Vuelvo a ponérmelas.

—Jo, no sé ni cómo puedes caminar recto cuando las llevas.

—Los ojos se me han acostumbrado a ellas.

—Sabes que te estropearán la vista si sigues llevándolas, ¿no?

—Y entonces podré ver lo que veía mi padre.

Me quito las gafas otra vez y las dejo donde estaban. No entiendo bien por qué Sam las lleva. ¿Por motivos sentimentales? ¿De verdad cree que merece la pena?

—¿Dónde está tu padre, Sam?

Él alza la vista hacia mí y contesta:

—No lo sé.

—¿Y eso?

—Desapareció cuando tenía siete años.

—¿Y no sabes adónde fue?

Sam suspira, baja la cabeza y sigue leyendo. Está claro que no quiere hablar de eso.

—¿Crees que algo de esto puede ser verdad? —me pregunta tras unos minutos de silencio.

—¿Lo de los alienígenas?

—Sí.

—Sí, creo en los alienígenas.

—¿Crees que de verdad abducen a la gente?

—No tengo ni idea. Supongo que no se puede descartar. ¿Tú crees que lo hacen?
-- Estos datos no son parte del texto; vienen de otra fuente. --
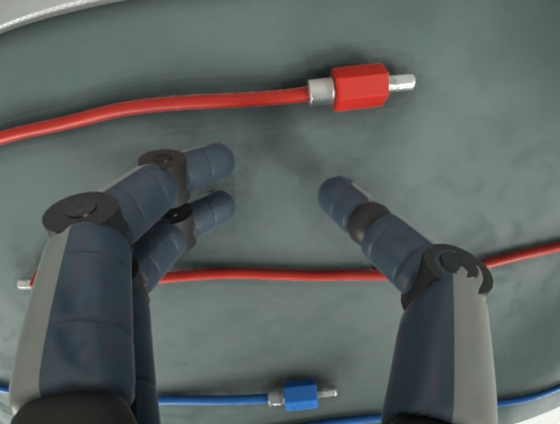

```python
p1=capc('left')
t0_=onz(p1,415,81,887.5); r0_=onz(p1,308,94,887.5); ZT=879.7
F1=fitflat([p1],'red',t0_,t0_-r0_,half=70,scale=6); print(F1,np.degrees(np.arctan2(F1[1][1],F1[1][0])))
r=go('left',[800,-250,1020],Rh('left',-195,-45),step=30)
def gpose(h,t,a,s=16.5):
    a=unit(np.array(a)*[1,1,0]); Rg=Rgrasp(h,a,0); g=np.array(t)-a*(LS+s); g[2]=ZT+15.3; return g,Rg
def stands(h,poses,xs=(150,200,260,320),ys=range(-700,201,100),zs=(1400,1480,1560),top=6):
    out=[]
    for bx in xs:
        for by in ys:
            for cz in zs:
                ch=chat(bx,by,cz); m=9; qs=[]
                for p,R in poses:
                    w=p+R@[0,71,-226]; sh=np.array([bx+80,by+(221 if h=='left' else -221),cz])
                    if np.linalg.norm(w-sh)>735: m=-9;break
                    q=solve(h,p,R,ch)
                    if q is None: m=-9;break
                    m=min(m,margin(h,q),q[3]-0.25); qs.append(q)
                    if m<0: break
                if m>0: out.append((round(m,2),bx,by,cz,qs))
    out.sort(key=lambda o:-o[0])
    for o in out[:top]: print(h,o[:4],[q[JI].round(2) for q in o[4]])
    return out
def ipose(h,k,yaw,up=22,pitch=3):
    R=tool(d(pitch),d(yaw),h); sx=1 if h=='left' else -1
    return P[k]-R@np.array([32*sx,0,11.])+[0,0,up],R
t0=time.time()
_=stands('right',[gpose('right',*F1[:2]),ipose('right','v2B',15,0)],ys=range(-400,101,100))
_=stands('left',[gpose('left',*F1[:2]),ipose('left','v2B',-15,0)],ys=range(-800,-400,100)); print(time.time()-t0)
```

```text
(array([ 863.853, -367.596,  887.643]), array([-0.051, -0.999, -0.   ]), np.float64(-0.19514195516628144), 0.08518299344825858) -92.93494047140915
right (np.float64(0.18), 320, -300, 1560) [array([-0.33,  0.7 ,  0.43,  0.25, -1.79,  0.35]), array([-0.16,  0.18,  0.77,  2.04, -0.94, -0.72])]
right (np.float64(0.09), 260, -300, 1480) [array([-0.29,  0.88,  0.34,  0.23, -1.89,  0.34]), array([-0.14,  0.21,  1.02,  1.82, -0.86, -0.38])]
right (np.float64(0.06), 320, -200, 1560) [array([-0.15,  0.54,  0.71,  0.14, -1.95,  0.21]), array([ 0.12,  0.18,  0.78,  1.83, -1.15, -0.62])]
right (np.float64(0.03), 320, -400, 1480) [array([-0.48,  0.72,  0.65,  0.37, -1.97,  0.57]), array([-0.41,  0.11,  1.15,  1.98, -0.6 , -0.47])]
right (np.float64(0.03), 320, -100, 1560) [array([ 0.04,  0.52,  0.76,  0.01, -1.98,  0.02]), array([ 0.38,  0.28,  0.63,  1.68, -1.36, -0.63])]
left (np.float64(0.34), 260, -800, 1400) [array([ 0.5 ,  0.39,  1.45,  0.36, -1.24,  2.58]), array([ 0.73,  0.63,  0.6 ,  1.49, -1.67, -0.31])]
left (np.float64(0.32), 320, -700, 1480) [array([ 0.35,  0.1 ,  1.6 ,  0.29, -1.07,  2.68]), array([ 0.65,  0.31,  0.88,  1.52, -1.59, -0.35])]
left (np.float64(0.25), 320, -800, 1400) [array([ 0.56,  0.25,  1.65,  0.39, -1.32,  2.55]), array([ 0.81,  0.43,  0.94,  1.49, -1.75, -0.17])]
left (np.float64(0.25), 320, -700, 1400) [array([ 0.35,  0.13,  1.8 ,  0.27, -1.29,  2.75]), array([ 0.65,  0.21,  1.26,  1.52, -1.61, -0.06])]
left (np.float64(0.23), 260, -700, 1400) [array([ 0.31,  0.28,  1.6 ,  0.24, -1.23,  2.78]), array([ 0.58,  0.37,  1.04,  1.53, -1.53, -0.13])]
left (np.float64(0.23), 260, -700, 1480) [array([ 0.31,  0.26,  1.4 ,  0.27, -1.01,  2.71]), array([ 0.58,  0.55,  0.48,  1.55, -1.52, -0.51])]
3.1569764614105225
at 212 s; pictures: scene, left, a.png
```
Él asiente antes de decir:

—Normalmente, sí. Pero hay días en que me parece una tontería.

—Lo entiendo.

Entonces me mira y afirma:

—Creo que mi padre fue abducido.

Se tensa en el mismo instante en que le salen esas palabras de la boca, y su rostro adopta una fugaz expresión de vulnerabilidad. Eso me hace pensar que ha planteado esta teoría antes, a alguien cuya respuesta no fue precisamente amable.

—¿Qué te hace pensar eso?

—Que desapareció sin más. Salió a comprar leche y pan, y ya no volvió. Había aparcado la camioneta justo enfrente de la tienda, pero nadie le vio allí. Se esfumó en el aire, y sus gafas estaban en la acera, al lado de la camioneta. —Se queda callado un segundo y añade—: Tenía miedo de que hubieras venido para abducirme.
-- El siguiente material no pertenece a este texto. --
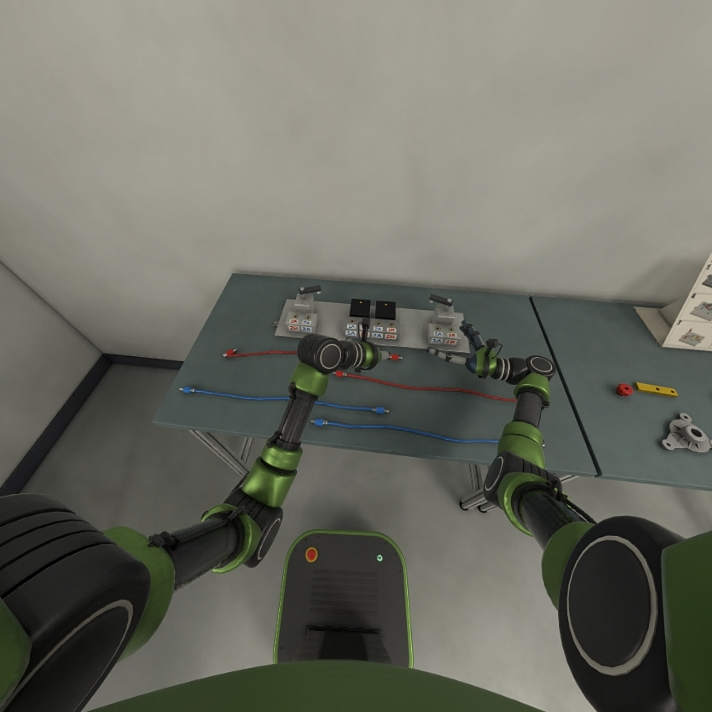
No es una teoría fácil de creer. ¿Cómo puede ser que nadie presenciara la abducción de su padre si el incidente se produjo en el centro del pueblo? Tal vez su padre tenía motivos para irse y preparó su propia desaparición. No es difícil desaparecer sin dejar rastro: Henri y yo llevamos ya diez años haciéndolo. Pero esto hace que el interés de Sam por los alienígenas cobre sentido de repente. Puede ser que quiera ver el mundo como lo hacía su padre, pero también puede ser que una parte de él esté convencida de que la última visión de su padre se ha quedado retenida en sus gafas, pegada de algún modo a los cristales. Tal vez crea que, con perseverancia, un día llegará a ver también la última visión de su padre, que le confirmará lo que ya ve en su cabeza. O tal vez crea que, si sigue buscando el tiempo suficiente, acabará encontrando un artículo que demuestre que su padre fue abducido, y no sólo eso, sino que además puede ser salvado.

¿Quién soy yo para decirle que no encontrará esa prueba algún día?

—Te creo —le digo—. Creo que las abducciones alienígenas son algo muy posible.